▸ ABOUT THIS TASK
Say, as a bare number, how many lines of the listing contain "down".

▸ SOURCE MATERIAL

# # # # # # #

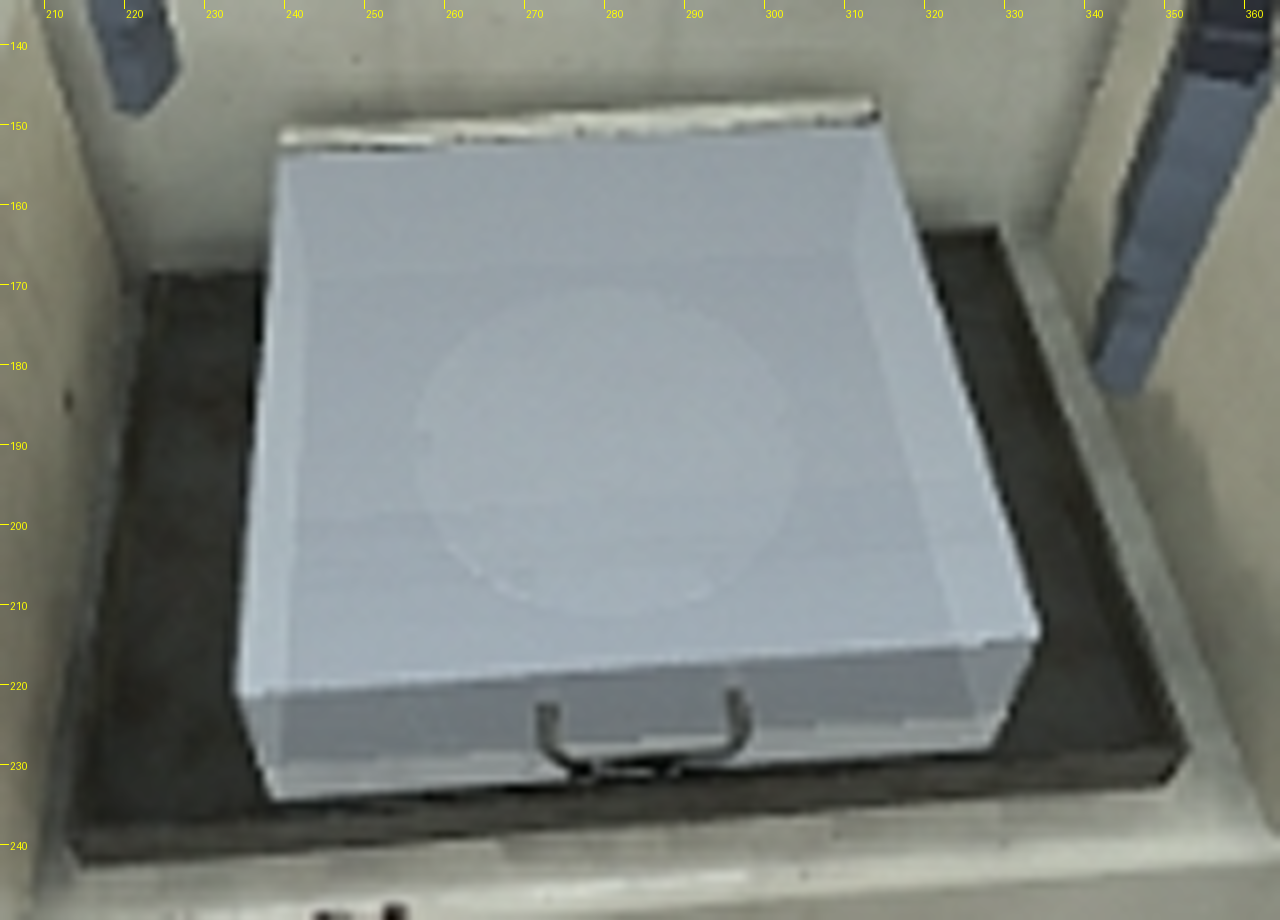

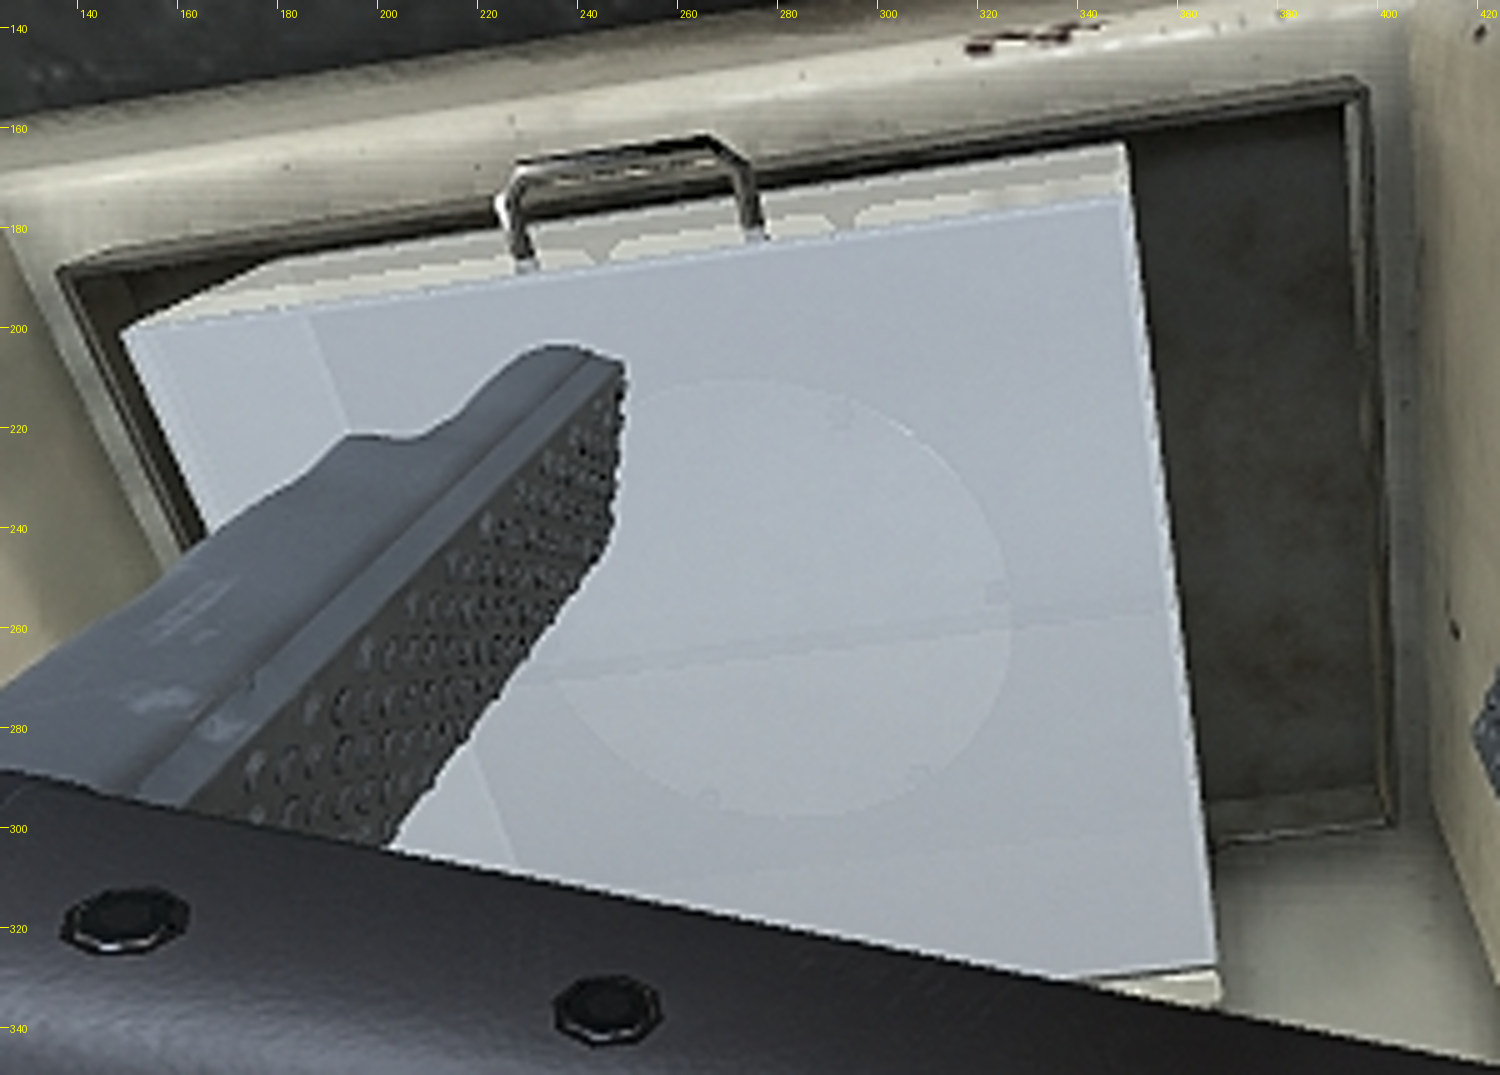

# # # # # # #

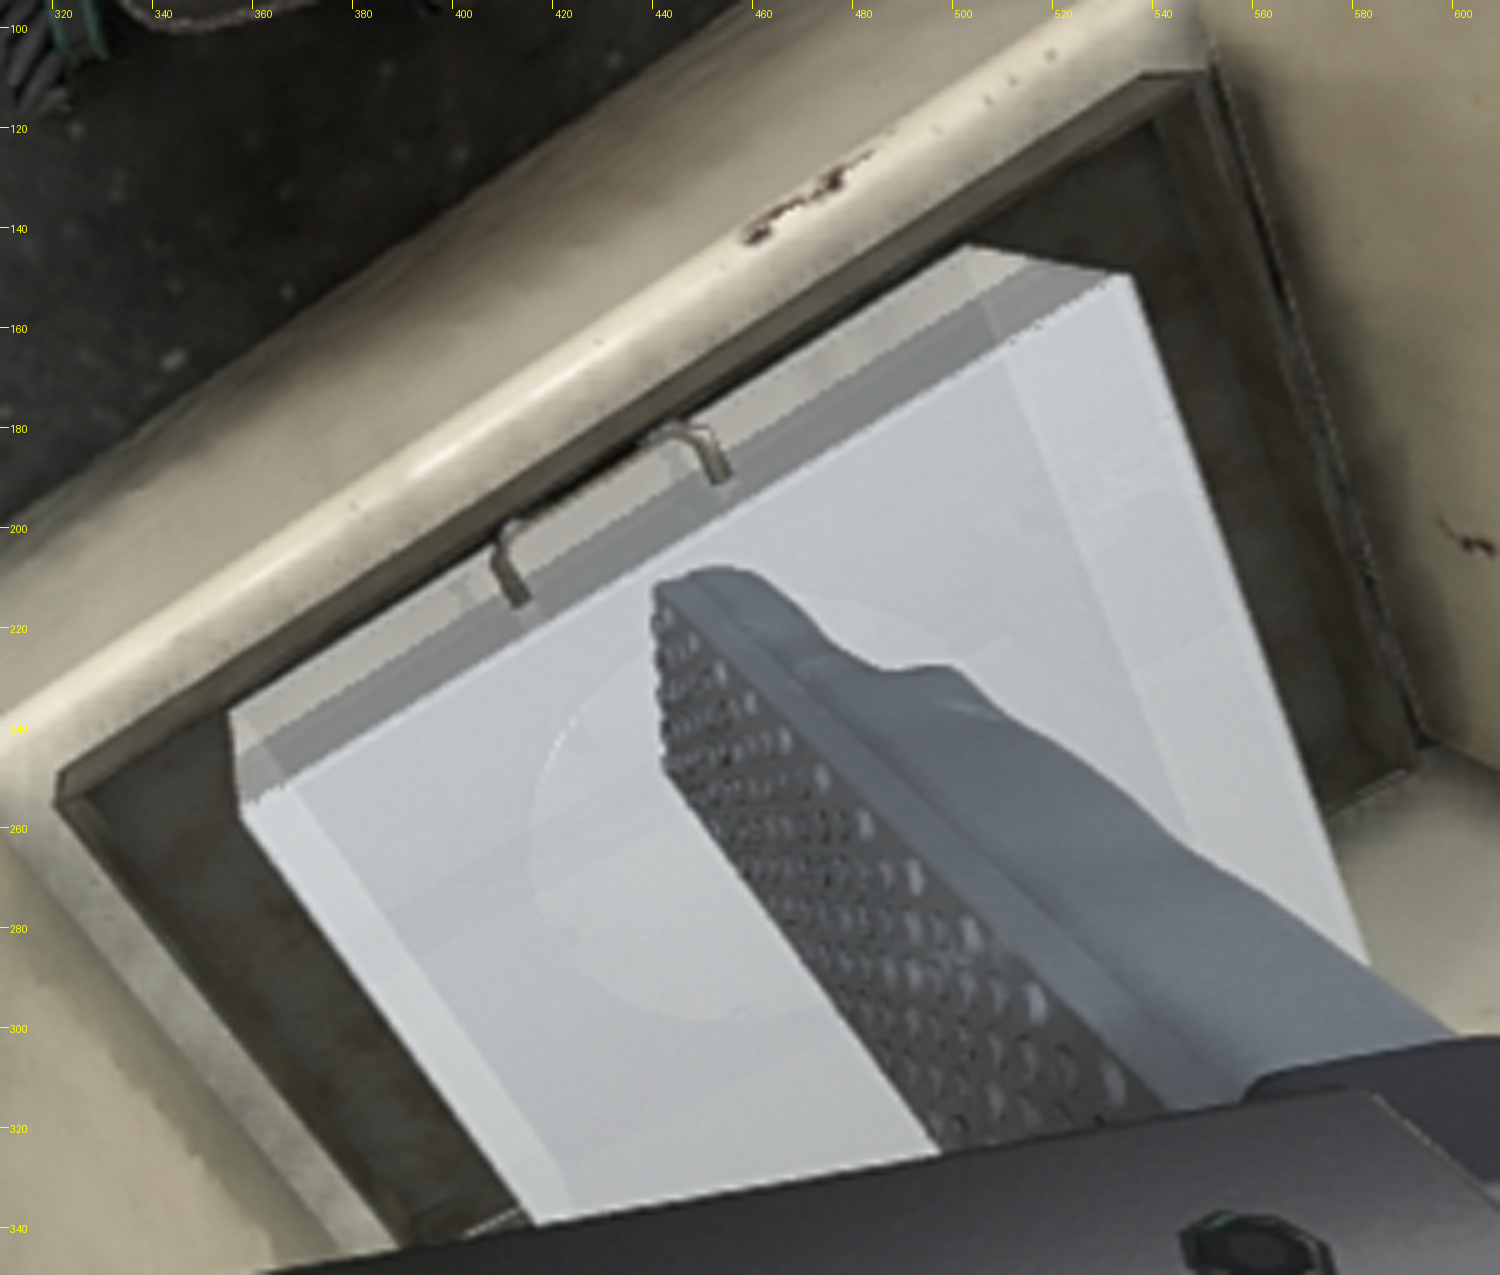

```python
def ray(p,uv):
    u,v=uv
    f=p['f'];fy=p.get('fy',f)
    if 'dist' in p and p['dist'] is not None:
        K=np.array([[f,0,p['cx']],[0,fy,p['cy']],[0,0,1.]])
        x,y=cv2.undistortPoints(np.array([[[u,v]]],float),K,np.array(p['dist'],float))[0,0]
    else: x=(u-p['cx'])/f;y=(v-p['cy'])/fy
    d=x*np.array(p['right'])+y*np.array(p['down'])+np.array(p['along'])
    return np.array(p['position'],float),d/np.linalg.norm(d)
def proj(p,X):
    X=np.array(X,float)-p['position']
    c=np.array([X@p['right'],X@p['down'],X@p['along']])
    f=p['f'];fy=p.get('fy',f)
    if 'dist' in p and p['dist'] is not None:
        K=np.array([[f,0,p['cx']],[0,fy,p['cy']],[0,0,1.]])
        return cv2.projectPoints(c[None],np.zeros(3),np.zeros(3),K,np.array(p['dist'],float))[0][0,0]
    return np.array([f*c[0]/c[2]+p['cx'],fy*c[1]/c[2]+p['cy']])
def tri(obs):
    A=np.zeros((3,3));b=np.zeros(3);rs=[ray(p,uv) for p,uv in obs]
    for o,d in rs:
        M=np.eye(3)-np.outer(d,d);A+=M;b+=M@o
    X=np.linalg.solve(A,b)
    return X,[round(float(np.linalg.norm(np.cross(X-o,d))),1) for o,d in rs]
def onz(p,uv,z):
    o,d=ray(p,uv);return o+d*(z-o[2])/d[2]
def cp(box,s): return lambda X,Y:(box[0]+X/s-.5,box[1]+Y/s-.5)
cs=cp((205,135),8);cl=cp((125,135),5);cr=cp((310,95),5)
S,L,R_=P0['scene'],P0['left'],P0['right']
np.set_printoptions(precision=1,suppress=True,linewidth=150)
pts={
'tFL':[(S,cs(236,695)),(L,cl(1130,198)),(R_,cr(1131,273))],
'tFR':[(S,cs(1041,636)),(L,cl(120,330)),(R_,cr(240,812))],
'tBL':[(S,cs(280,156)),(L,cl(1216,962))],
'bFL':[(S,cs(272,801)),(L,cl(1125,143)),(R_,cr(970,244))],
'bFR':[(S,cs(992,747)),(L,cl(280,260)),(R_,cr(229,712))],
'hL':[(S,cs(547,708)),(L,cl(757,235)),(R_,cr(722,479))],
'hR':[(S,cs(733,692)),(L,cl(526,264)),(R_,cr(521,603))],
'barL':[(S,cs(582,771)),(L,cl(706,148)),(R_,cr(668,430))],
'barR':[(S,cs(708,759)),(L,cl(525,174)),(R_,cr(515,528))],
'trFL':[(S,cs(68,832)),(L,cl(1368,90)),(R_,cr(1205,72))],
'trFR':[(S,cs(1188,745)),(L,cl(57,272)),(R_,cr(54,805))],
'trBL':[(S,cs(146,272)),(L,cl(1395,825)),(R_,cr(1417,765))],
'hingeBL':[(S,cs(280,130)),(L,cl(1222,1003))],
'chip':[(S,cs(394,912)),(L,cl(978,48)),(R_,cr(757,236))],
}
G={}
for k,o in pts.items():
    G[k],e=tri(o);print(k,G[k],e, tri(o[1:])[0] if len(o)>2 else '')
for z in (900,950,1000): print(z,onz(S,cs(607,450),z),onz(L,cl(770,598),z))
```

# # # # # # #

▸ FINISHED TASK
2